After being prescribed Adderall IR yesterday and subsequently taking a rather high dose in order to understand my brain chemistry and the effects on the weekend, I’ve been up and then down on one prolonged ride. In seeking more information, I’ve read countless stories of people with ADD who say how they’ve been on Ritalin or Adderall since they were very young… 6, 7, 8… and I think to myself, wow, that could be me. And although I have a sinking feeling that I might have made permanent honor roll with the help of the medicine, I’m so glad that I had the opportunity to be a little lost… to appreciate exactly why I’ve chosen to alter my brain chemistry now as an adult, instead of not knowing who I am sans medication as a child.

I don’t know how I have no recollection of the days… months(?) when I was on Ritalin as a kid. I was in 5th grade… I do recall the black and yellow pill, and how the nurse would open it up and put it in apple sauce for me to eat in the middle of the day. I liked the apple sauce, though the medicine texture was gross. I have no memory whatsoever of a chance in my ability to focus on the drug. Which is strange given how sensitive I am to meds, and the clear change I felt about 10 minutes after taking just 10mg of Adderall this morning. It  must have done something to me back then as well, but for whatever reason it didn’t turn me into an all star student, and I ended up stopping because it wasn’t helping… or maybe the dosage was never high enough, or I didn’t take it on a regular basis… I don’t recall.

But who would I be today had it worked? Who would I be if in 5th grade some pill worked like magic in saving me from my distractions and daydreaming? Maybe I would have ended up excelling in math and science, spent less time in art, instead dreaming of becoming a doctor or engineer… I’d have vivid memories of my life, as opposed to a film missing so many scenes.

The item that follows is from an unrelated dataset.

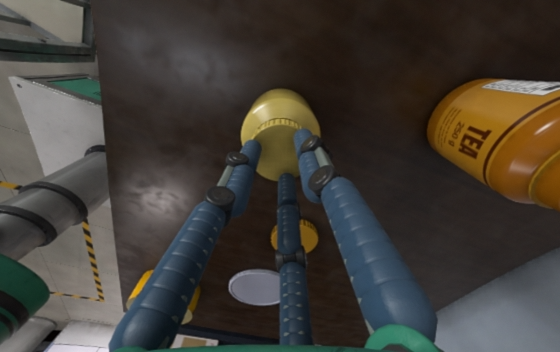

And I’d also… never know who I am as an individual apart from the drugs. It’s sad that there are a lot of kids… and adults out there who had their parents keep them on the meds through the years. I’m excited to move on to this new phase of my life which will be medicated, just to see the person I become. I’m still very grateful to have had the chance to be the person that I’ve been… despite how messed up she is when she’s on her own.